14 Ağustos 2018 Salı

&


İran-Irak savaşında H. Kissinger, keşke her iki tarafı da yenebilsem demişti. Türkler-Farisiler ve Araplar için, bir ara, şu sözü de söylemiş olabilir: Keşke her üçünü de yenebilsem. Şimdiyse Amerika’nın karşısında ‘yenebilsem dediği’ ülke sayıları çoğaldı. Çin, Rusya ve birçok Latin ülkesi Amerika için karşı tarafa geçti. Gerçekten Amerika hepsini yenebilsem diye içinden geçiriyor mudur?

Ülkeler; millet adına, düşünceler ve anlamlar haritasının istasyonlarıdır. Geçmişi ve şimdisiyle, oluşturduğu algı ve kavramlarla dünya siyasetinde yer tutarlar. Bir kısmı geçmişinin büyüklüğüne oranla, bilge ve sakin tavrıyla dünya sahnesinde yer tutar. Tarihte Osmanlı, Çin buna örnektir. Küçük devletler arasında meydana gelen anlaşmazlıklarda orta yolu bulmayı bilirler. Dünya sisteminin, birçok yönden kalbi olarak dururlar. Gerçi kavramlarda ve fikriyatta olduğu gibi devletler de belli bir zaman sonra kalıplaşırlar ve kiçleşirler, ancak kadim derinliklere sahip devletler bir köşeye çekilip, kendilerini aşılamasını da, ışkınlamasını da bilirler.

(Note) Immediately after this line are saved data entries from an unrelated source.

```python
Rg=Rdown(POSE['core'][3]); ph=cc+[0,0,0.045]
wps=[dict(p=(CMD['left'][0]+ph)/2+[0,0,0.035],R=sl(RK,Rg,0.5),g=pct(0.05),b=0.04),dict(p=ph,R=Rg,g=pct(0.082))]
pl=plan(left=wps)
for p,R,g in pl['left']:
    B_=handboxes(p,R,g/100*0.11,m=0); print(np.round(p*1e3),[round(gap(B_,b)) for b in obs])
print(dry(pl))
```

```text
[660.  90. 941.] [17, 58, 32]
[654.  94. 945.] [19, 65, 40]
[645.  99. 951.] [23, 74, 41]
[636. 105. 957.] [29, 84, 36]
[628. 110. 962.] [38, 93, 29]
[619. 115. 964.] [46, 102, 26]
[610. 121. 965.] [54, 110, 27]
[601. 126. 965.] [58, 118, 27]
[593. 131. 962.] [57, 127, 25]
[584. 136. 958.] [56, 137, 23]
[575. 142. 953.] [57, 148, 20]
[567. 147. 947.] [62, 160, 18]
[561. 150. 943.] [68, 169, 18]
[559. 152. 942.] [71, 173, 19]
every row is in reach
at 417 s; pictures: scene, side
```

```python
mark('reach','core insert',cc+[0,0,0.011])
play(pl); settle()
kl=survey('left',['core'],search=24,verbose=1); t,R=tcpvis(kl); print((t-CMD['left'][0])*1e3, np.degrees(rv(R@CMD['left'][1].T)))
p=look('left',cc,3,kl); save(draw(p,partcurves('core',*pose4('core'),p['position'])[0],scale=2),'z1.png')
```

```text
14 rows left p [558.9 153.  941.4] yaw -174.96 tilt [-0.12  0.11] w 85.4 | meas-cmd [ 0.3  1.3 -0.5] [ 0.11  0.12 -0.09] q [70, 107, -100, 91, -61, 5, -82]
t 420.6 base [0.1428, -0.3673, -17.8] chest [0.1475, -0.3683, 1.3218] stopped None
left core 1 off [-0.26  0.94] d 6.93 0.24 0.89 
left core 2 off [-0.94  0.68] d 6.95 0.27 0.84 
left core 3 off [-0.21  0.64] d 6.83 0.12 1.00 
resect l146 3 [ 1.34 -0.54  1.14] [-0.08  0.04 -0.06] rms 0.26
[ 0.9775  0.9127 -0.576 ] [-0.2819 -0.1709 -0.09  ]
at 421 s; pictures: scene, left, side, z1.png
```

Amerika bu açıdan ilginç bir devlet. Köken olarak derinliği yok. Daha çok bir şirket gibi duruyor. Kurumlarının ise Amerika kıtasının muhasebe ve hukuk işlerini yürüten bürolardan farkı yok. Amerika’nın varlığını derin bir tarih desteklemiyor. Onu tarih hep boşluğa düşürüyor. Kadim bir sürekten gelenlerin yanında bu eksikliğini hissediyor, kavgayla kendisini kanıtlama yoluna gidiyor. Karakter ve kişilik olarak kabul görecek bir geçmişe ve deneyime, güvene sahip değil. Ne var ki Amerika’nın, çöktüğü vakit kendisini yenileyecek kadim bir kuluçkası da yok. Aslında Amerika, GDO’lu ürünlerin çekirdekleri gibi. Bir defa ekilir, ürün toplanır biter. İkinci kez tarlaya, dünya sahnesine çıkamaz.